Ready to work out how to get paid to be (commercially) creative? Find the micro-courses you can afford to develop the skills that satisfy you, apply them to the non-glamour end of whatever industry you’re looking at, then use your deep reservoirs of persistence to generate yourself a sliver of luck.
*Persistence and luck. Yesthey are related and yes I needed both. I suspect you will, too. Here’s how I got started: I did go to uni and, while it wasn’t free (It was, from memory, the second year intake to incur what was then called HECS), the fees were modest and the HECS debt was effectively interest free—I didn’t start paying until I’d started earning semi-decent money. I did choose my course because it had no exams and no grades —your portfolio was all you got out of it. Because that’s all any employer would ask to see.
I made full use of all the free equipment and studio time available, making silly little video clips to amuse myself. This was a big deal, as filming and editing equipment was verrrry expensive, in relative terms. Today, my mobile phone could easily make videos of a vastly superior technical quality.

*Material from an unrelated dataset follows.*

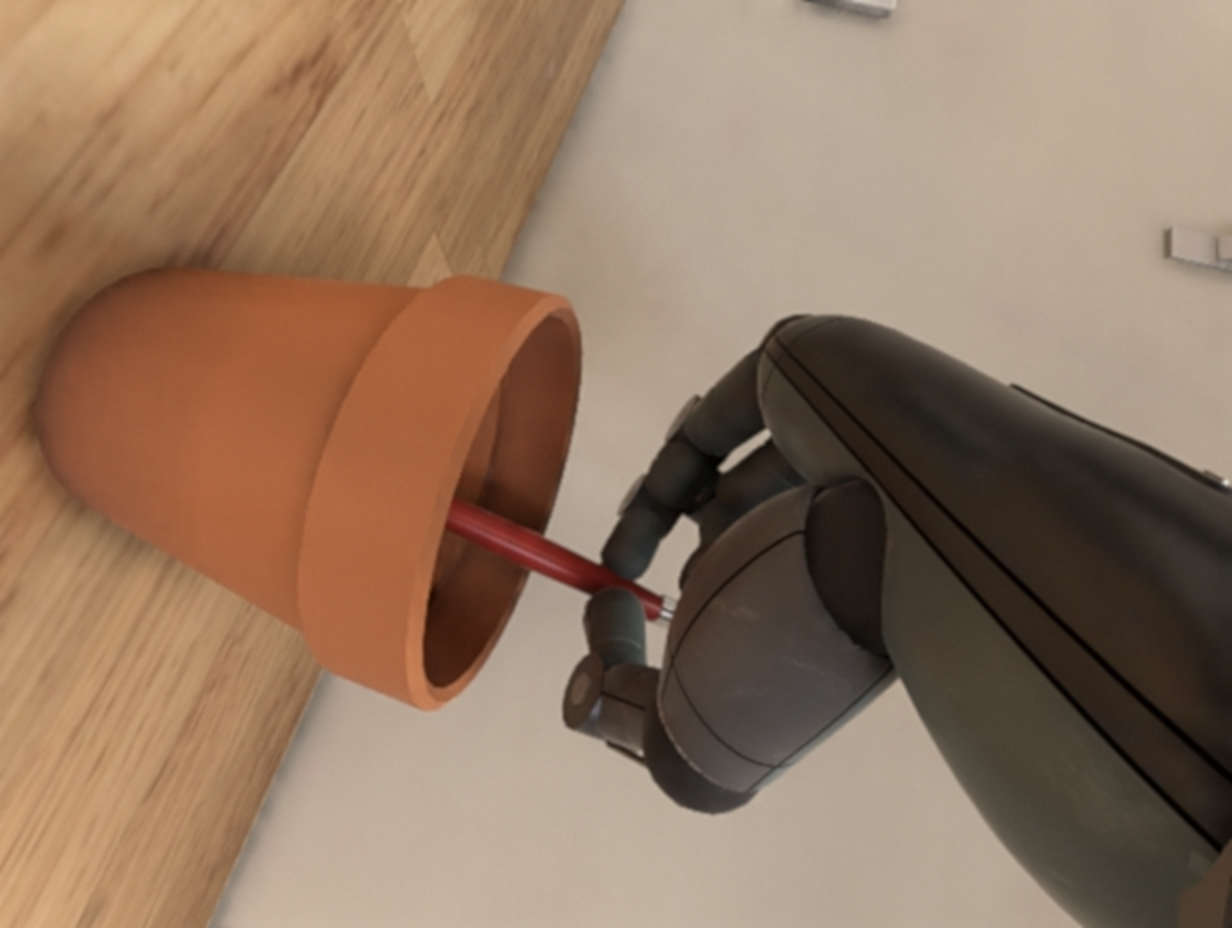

I spent time with the lecturer who seemed to be running the courses that were leading to where I wanted to go. (persistence) This lecturer was very commercially oriented (not all of them are) and arranged a work experience placement at a nearby agency as one of the prizes for an end-of semester project. (luck) I worked my butt off making my entry project, including a complete rebuild when a computer crash ate the entire edit 24 hours out from the deadline (persistence). I won the placement (luck) and spent the week at the agency writing as many ads and asking as many questions as I possibly could (persistence). The agency was invited to a pitch (luck). They asked if I would come back the following week to help work on it, so spent every day running between classes and the agency (persistence). The agency used some of my ideas in the pitch (luck). I kept in touch with some people I’d met at the agency, to the point of being annoying (persistence) so I was in their orbit when it was announced they’d won the pitch (luck). I made it clear that I’d love to keep working on the account they’d just won (persistence), which morphed into a job offer (luck) which my lecturer described as a miracle, considering the country was in the midst of its worst recession in decades.
Before I sound too ‘old man on the back porch’, I must acknowledge the massive privilege and head start my white-male-educated-middle-class background gave me. I don’t believe for a second that imbalance has been anywhere near dismantled, sadly.